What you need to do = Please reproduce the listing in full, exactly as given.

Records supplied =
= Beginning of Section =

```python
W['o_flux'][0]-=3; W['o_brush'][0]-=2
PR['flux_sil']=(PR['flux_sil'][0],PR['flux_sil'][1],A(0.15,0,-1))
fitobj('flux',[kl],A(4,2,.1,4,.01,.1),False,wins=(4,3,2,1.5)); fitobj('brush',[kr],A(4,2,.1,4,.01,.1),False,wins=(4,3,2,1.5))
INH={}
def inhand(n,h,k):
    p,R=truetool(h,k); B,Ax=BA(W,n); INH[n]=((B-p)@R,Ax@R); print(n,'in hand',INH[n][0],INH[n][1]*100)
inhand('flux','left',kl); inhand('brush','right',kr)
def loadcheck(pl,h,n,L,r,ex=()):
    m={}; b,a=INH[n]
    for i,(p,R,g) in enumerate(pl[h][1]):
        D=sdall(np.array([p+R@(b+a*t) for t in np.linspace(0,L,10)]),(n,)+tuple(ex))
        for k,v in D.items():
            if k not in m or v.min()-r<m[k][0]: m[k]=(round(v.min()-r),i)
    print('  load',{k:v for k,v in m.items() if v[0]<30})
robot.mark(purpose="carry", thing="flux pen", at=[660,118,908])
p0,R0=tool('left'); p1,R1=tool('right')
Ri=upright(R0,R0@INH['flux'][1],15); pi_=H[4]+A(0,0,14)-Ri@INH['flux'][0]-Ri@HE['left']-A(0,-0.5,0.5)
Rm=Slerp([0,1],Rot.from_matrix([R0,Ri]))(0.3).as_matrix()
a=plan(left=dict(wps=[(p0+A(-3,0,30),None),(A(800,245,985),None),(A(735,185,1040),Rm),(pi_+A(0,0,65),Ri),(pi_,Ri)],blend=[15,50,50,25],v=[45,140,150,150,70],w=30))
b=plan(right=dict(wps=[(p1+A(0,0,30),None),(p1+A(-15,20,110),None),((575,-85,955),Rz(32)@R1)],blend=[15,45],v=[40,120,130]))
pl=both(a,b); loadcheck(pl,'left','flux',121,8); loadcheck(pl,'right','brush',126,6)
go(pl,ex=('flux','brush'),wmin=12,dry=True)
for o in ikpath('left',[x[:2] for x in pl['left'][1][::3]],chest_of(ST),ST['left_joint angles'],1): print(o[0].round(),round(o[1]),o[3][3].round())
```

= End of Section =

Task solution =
```python
W['o_flux'][0]-=3; W['o_brush'][0]-=2
PR['flux_sil']=(PR['flux_sil'][0],PR['flux_sil'][1],A(0.15,0,-1))
fitobj('flux',[kl],A(4,2,.1,4,.01,.1),False,wins=(4,3,2,1.5)); fitobj('brush',[kr],A(4,2,.1,4,.01,.1),False,wins=(4,3,2,1.5))
INH={}
def inhand(n,h,k):
    p,R=truetool(h,k); B,Ax=BA(W,n); INH[n]=((B-p)@R,Ax@R); print(n,'in hand',INH[n][0],INH[n][1]*100)
inhand('flux','left',kl); inhand('brush','right',kr)
def loadcheck(pl,h,n,L,r,ex=()):
    m={}; b,a=INH[n]
    for i,(p,R,g) in enumerate(pl[h][1]):
        D=sdall(np.array([p+R@(b+a*t) for t in np.linspace(0,L,10)]),(n,)+tuple(ex))
        for k,v in D.items():
            if k not in m or v.min()-r<m[k][0]: m[k]=(round(v.min()-r),i)
    print('  load',{k:v for k,v in m.items() if v[0]<30})
robot.mark(purpose="carry", thing="flux pen", at=[660,118,908])
p0,R0=tool('left'); p1,R1=tool('right')
Ri=upright(R0,R0@INH['flux'][1],15); pi_=H[4]+A(0,0,14)-Ri@INH['flux'][0]-Ri@HE['left']-A(0,-0.5,0.5)
Rm=Slerp([0,1],Rot.from_matrix([R0,Ri]))(0.3).as_matrix()
a=plan(left=dict(wps=[(p0+A(-3,0,30),None),(A(800,245,985),None),(A(735,185,1040),Rm),(pi_+A(0,0,65),Ri),(pi_,Ri)],blend=[15,50,50,25],v=[45,140,150,150,70],w=30))
b=plan(right=dict(wps=[(p1+A(0,0,30),None),(p1+A(-15,20,110),None),((575,-85,955),Rz(32)@R1)],blend=[15,45],v=[40,120,130]))
pl=both(a,b); loadcheck(pl,'left','flux',121,8); loadcheck(pl,'right','brush',126,6)
go(pl,ex=('flux','brush'),wmin=12,dry=True)
for o in ikpath('left',[x[:2] for x in pl['left'][1][::3]],chest_of(ST),ST['left_joint angles'],1): print(o[0].round(),round(o[1]),o[3][3].round())
```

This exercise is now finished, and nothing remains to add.